Wednesday 5 January 2011

2011 Things I Want From This Year

The obligatory New Year's Eve photo (this hug lasted 20 minutes). Compare and contrast with Allison's photo - you can see the Canuck is by far the more presentable.

Anyway - the title. Don't worry, I won't be listing 2011 of anything. It was just a cunning little ploy to lure you in (or scare you off?). I will, however, be talking about what I'd like the new year to bring, looking forward and not back - which for someone who spends his life looking over his shoulder is quite a big deal.

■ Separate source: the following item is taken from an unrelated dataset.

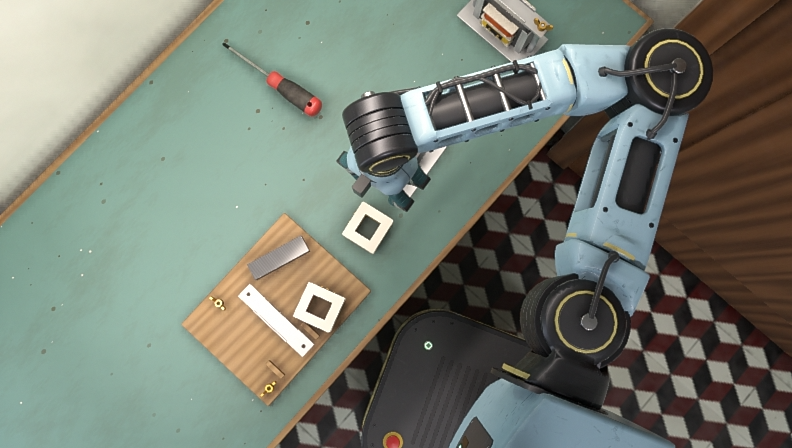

Due to some intense pressure from my colleagues, I've decided to make one resolution for 2011 - I usually don't make any. I would like (and this will require both forward planning and dedication on my part) to reconnect with some of the friends I've let slip away. People I've lived with, laughed with, spent hour after hour talking rubbish with. People who now live far away, whom I seldom see but think about often. I know that it's a fact of life that some friendships don't last - sometimes, there's little you can do to halt the decay as two friends grow apart and lose the things they held in common, that held them together. In times like these, there's little point in fighting it.

But there are others that can be salvaged, and should be. There are many people who have meant a great deal to me in the past - and still do - whom I haven't seen for years. And so, I aim to go and see at least 5 of them, wherever they may be. To reminisce, to reconnect and to reassure them that they aren't forgotten. As an added bonus, I will have an opportunity to visit other towns and cities. I know that I live on a tiny island, but I've hardly seen any of it and it's been so long since I left London, even for a weekend. I can't even remember the last time I headed north. This shall change in 2011.

I would also ask that 2011 brings with it a few other changes. 2010 was more or less stagnant - a long, hard uphill slog with precious little reward. I am in much the same position now as I was last January. Hopefully, with a bit of effort and hard work, I'll be able to break out of the rut I find myself in and embrace something new and exciting. I think I need to feel like I'm progressing, and, if I can just tackle my laziness, this is perfectly achievable.

So, in 2011 I shall rekindle old friendships and, in doing so, see somewhere other than the capital. I'll also be keeping my fingers crossed that, come January 2012, I'll be able to look back and see that my life has changed for the better - rather than having stayed exactly, and depressingly, the same. That's not too much to ask, is it?


In the back of mind however, I have a sneaking suspicion that 2011 will not be a good year. I know it's a pessimistic outlook, but sometimes you have to trust your instincts. But while I've decided my year will probably be rubbish, I've decided that your 2011's must be fantastic. They simply must. I won't have it any other way, you hear?

4 comments:

  1. Excellent resolution! Don't be so hard on yourself, the year is 5 days in and you're already all gloomy about it! Anything can happen!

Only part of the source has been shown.